Dimitrijevic frunció el ceño y comenzó a dar pasos cortos por la habitación.

—Está bien. Tome—dijo entregando un papel a Hércules—. Aquí tiene la dirección de los rusos, sus nombres y descripciones y la dirección de una de nuestras casas en Viena.

—Gracias —dijo Hércules tomando el papel.

—Le pido que me dé su palabra de caballero.

—Tiene mi palabra.

El serbio extendió el brazo y los dos hombres se dieron un fuerte apretón de manos.
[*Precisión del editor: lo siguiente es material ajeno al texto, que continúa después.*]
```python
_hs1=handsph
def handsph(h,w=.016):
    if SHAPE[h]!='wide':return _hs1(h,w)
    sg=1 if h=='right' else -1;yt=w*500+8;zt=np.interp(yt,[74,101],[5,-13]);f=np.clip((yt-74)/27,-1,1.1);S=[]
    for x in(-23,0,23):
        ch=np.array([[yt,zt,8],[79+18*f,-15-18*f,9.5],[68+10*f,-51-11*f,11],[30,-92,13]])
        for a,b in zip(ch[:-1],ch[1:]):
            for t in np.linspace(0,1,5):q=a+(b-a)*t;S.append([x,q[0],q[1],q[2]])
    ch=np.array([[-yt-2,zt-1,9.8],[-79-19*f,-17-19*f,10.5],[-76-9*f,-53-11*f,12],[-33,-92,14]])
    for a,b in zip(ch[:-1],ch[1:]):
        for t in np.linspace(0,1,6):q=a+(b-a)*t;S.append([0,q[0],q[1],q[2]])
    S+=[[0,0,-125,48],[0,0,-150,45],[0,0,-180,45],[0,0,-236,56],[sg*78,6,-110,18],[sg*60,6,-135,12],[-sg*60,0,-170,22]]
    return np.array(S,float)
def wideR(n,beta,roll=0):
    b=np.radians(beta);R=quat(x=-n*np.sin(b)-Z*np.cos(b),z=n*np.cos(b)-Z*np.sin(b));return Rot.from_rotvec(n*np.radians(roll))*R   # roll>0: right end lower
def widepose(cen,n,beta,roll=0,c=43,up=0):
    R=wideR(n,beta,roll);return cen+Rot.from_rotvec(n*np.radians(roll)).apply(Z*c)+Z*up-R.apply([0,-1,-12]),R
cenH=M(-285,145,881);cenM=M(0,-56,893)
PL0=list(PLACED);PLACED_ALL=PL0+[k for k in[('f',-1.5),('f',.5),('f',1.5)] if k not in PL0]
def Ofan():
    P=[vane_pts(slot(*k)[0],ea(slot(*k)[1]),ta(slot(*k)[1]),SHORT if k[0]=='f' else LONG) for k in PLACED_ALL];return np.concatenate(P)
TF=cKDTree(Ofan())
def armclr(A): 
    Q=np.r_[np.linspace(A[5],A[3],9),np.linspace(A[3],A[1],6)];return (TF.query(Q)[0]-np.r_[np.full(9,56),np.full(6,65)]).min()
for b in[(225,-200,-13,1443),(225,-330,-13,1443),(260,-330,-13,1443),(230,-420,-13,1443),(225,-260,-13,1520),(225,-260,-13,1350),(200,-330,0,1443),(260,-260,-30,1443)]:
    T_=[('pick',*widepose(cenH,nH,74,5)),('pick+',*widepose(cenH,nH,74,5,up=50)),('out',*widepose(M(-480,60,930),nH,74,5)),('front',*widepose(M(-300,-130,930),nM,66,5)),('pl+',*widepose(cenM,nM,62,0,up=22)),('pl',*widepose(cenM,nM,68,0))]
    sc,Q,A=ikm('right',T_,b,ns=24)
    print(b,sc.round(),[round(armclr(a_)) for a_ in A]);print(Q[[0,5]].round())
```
—Su pueblo y el mío son más parecidos de lo que parece —dijo Dimitrijevic.

—¿De veras?

—Somos los restos de un mundo que se resiste a desaparecer. Las potencias intentan jugar con nosotros como un gato con un ratón, pero nuestra sangre prevalecerá —dijo Dimitrijevic.

—Gracias.

Dimitrijevic abandonó la habitación y Hércules permaneció de pie, con el papel en la mano. Nunca había imaginado que el jefe de la Mano Negra le pediría ayuda. Apartó la cortina y se asomó a la ventana. Esperó un momento, pero no observó que saliera nadie del hotel. Después se terminó de vestir sin dejar de pensar si aquello había sido real. Uno de los hombres más temidos de Europa había estado en su cuarto hacía unos minutos. El terrorista más buscado, al que nunca nadie había visto la cara, le había pedido ayuda. Hércules sintió una especie de desazón. No quería hacer un pacto con el diablo, pero Dimitrijevic era el mismo diablo.

Capítulo 54

Moscú, 28 de junio de 1914

El zar Nicolás estaba sentado en uno de los bancos del jardín del palacio. El principio de verano ruso era siempre lento y por la tarde el viento del norte refrescaba la ciudad. Apenas se escuchaba nada. El murmullo de las hojas, el susurro del viento que se entretenía frente a la tapia alta y el ruido de fondo de la ciudad a lo lejos. El zar nunca estaba sólo. A unos metros, cuatro miembros de su escolta vigilaban los paseos del jardín y de vez en cuando se paseaban por delante o por detrás del banco. Al final, Nicolás cerró los ojos e intentó recordar sus viajes a Inglaterra, Japón o la India. Pequeños momentos en los que el peso de su futura corona parecía liviano; cuando se sentía, por encima de futuro zar, un ser humano más. Inglaterra le había sorprendido gratamente. Los ingleses vivían mucho mejor que sus súbditos; industriosos, tenaces y emprendedores, no se parecían en nada a los rusos. A él le hubiese gustado cambiar todo eso, pero Rusia era un gran monstruo casi ingobernable. Por el contrario en los últimos años había tenido que frenar algunas de las reformas para poder detener las pretensiones de los comunistas y algunos republicanos que querían aprovechar la libertad para luchar contra el estado. Después de veinte años en el trono, el trabajo administrativo y las visitas oficiales se le hacían cada vez más insoportables. Se sentía distanciado de su esposa, Alejandra, aunque prefería llamarla Alix. Ella estaba obsesionada por la salud de su hijo Alexis, que en los últimos tiempos había empeorado por la hemofilia. Alejandra pasaba muchas horas con su amigo y médico Rasputín, y no daba un paso sin consultarle. La complicidad entre esposos se había perdido hacía tiempo y su relación era fría y distante. Por eso, aquellos ratos en el jardín, lejos de los asuntos oficiales y las caras largas de su mujer, constituían pequeños momentos de paz y sosiego.

—Majestad.

El zar escuchó la voz de su amigo Nicolascha. Sin mediar palabra se sentó junto a él en el banco y los dos permanecieron en silencio unos instantes.

—Hace una tarde fabulosa —dijo el zar mirando el cielo azul.

—A esta hora los colores brillan con más fuerza, a veces la luz intensa no nos deja ver las cosas con claridad.

—¿Ya está? —preguntó el zar con la voz medio estrangulada.

—Ya está, majestad.

Un nuevo silencio les invadió hasta que el zar comenzó a hablar de nuevo.

—Conocía a Fernando, al archiduque. Le vi en la coronación de Jorge V de Inglaterra, en 1911. Era un hombre simpático, en aquel momento nadie pensaba que él se convertiría en el heredero al trono del Imperio Austro-Húngaro. Su boda había sido un escándalo para la familia Habsburgo. Nadie de su familia acudió a la boda, la única, su madrastra María Teresa y sus dos hermanastras. ¿Sufrió?

—No. Quedó mal herido, pero perdió la consciencia desde el principio. Su mujer murió en el acto.